The agency’s objective was to convince new dads to consider going clean shaven for the first months of fatherhood. Babies’ only means of communication is touch. So, the entire communication plan evolved around touch! Firstly, it would highlight new/expecting parents to raise awareness to the importance of “skin to skin” communication and the new meaning of BabyFace. Second, it would put that skin sensation in their hands and be much more experiential. A unique digital experience would take advantage of the haptic technology that powers touchscreen devices to allow men to feel what it’s like to touch a beard or stubble and contrast that with a smooth-shaven face.

Gillette had to convince new dads that they should consider going clean-shaven at least temporarily, for the first few months of their baby’s life. It showed dads what stubble felt like to babies via sensory storytelling. Print ads in leading male magazines used actual sandpaper to bring the experience to life. It also created a unique, first of its kind force-touch haptics technology app, went to meet new dads by promoting the BabyFace app at baby-fairs and launched the first-ever global tie up between Gillette and Pampers, creating a daddy pack that combined diapers and razor.

Real the full case study here.


O2 Oops | O2 | Havas Media | UK

Shortlisted for: The Creative Use of Media Award (SILVER WINNER), Best Branded Content in traditional / non-digital channels


Over the last three years, the UK racked up an astonishing £1bn repair bill for cracked mobile phone screens whilst 45% of broken screens go unrepaired. O2 listened, and took a stand: making free screen repairs a core market proposition for the first time, anywhere. For many screen cover can feel like something they probably won’t need, and a rather dry benefit. But when they experience or see it happening then it has strong emotional resonance – it wasn’t about communicating a message but the feeling.

You know that feeling when you drop your phone, pick it up, hope it isn’t, turn it over and… “Oh shit. Screens cracked”. The ASA wouldn’t let the creative message be “oh shit”. That was translated as “Oops”. So, the challenge Havas Media set was this: “Can the MEDIA communicate that “oh shit” feeling where the message can’t?” It focused on communicating the ‘oops’ moment. It didn’t need long explanations, or lots of rational product messaging. The solution simply presented a universally-relatable moment – a cracked screen – and let the audience fill in the gaps.

This insight translated into ‘smash everything’ as a media idea.

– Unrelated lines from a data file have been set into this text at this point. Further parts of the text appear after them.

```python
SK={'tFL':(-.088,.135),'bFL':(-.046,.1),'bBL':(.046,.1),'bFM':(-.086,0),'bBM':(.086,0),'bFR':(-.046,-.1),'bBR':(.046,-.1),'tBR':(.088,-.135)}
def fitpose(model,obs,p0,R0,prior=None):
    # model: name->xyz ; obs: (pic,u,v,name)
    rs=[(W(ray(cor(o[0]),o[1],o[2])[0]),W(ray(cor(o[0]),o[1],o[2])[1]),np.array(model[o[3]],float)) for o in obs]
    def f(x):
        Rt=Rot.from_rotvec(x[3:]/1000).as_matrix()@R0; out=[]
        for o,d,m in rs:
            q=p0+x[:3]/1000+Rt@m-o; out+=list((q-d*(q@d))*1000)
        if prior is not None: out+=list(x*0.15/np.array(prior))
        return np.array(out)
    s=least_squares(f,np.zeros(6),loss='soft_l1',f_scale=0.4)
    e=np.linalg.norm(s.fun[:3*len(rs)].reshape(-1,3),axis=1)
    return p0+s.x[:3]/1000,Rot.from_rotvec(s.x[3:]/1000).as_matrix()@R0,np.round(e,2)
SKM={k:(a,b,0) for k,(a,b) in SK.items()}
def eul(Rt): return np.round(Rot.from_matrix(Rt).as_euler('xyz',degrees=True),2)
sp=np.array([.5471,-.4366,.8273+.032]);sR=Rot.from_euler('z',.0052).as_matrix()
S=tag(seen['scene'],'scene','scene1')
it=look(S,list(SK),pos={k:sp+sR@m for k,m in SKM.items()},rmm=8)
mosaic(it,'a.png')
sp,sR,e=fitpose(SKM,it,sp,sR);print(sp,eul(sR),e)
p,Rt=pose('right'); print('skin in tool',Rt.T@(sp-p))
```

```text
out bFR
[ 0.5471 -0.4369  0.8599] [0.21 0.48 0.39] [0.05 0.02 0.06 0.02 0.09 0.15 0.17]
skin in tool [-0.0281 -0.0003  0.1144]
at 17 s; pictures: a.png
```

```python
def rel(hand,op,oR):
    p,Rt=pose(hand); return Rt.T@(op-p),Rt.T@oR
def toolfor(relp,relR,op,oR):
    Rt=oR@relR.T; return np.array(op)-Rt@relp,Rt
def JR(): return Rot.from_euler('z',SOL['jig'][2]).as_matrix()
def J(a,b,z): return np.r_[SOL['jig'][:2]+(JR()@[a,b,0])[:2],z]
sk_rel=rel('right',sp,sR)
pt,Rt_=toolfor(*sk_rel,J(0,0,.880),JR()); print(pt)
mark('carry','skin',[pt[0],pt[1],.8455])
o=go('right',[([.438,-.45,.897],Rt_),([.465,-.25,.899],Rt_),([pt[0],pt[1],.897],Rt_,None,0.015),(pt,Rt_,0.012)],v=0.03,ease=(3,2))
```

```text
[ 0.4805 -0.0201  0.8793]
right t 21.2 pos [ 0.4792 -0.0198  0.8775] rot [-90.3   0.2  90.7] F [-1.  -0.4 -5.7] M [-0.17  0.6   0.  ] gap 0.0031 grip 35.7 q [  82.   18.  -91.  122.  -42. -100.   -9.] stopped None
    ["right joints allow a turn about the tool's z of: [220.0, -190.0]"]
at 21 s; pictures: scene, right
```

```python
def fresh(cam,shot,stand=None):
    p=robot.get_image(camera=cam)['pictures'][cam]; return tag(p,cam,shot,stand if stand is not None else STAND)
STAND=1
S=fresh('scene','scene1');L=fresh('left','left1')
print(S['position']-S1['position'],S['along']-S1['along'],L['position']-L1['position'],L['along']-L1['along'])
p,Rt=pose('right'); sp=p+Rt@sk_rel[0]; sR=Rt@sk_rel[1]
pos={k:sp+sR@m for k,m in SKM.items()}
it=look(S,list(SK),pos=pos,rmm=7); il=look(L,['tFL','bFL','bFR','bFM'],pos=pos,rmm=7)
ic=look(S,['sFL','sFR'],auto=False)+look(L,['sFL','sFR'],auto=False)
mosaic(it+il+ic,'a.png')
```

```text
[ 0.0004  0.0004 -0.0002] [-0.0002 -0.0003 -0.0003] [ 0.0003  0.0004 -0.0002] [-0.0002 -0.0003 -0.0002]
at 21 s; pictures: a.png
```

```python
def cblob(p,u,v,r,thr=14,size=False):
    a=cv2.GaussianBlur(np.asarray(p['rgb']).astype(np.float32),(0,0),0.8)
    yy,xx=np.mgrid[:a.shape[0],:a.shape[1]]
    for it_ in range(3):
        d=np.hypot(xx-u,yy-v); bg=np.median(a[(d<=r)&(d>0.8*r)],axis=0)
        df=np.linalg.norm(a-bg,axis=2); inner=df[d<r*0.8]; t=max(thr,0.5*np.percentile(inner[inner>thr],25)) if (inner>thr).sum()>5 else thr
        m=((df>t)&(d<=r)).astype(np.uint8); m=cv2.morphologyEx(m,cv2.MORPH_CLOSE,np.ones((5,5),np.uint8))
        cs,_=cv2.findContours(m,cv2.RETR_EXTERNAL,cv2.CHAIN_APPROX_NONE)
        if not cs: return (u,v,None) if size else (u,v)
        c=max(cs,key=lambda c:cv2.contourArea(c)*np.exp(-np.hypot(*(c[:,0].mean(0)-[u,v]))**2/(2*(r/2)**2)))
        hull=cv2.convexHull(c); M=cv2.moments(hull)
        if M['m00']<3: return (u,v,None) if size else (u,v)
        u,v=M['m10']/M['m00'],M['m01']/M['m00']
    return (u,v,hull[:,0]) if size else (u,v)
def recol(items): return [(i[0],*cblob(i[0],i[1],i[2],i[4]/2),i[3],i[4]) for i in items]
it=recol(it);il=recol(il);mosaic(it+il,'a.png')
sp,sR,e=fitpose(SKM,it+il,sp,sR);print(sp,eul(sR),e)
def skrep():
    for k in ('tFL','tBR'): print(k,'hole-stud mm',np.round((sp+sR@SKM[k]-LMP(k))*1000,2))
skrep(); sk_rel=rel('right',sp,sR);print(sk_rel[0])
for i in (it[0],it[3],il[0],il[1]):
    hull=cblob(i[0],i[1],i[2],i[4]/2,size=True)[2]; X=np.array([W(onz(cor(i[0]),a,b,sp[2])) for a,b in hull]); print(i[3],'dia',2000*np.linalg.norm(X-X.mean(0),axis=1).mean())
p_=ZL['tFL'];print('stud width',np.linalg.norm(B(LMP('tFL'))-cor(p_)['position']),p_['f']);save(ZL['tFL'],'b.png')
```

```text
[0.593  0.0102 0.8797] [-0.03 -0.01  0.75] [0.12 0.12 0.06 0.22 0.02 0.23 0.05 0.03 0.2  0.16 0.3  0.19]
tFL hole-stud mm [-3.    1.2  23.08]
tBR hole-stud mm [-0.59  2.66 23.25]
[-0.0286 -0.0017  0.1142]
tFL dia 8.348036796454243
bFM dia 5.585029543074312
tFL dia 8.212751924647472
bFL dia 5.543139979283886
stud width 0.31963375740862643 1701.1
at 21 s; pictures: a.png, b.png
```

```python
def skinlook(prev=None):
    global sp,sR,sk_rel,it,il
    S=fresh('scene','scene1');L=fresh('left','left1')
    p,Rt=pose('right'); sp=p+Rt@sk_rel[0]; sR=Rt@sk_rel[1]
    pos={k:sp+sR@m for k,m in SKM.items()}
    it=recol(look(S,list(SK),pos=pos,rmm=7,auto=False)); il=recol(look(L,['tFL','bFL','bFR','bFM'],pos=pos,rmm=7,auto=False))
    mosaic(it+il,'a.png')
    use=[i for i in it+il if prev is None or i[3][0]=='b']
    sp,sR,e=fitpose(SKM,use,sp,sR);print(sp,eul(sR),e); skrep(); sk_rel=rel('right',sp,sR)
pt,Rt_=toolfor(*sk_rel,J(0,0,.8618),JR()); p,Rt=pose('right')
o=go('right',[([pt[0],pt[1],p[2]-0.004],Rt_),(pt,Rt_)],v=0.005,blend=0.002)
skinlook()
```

O2 ‘broke’ billboards, ‘punched through’ paper and ‘trashed’ digital media. It used lenticular technology to create the illusion of cracked screens. Digital Escaltor Panels (DEPs) ‘rolled’ phones down escalators. Unmissable Press formats focused on a single-minded message. And by making every media encounter an Oops moment, the physical executions and simple messaging dovetailed delivering authentic stand out.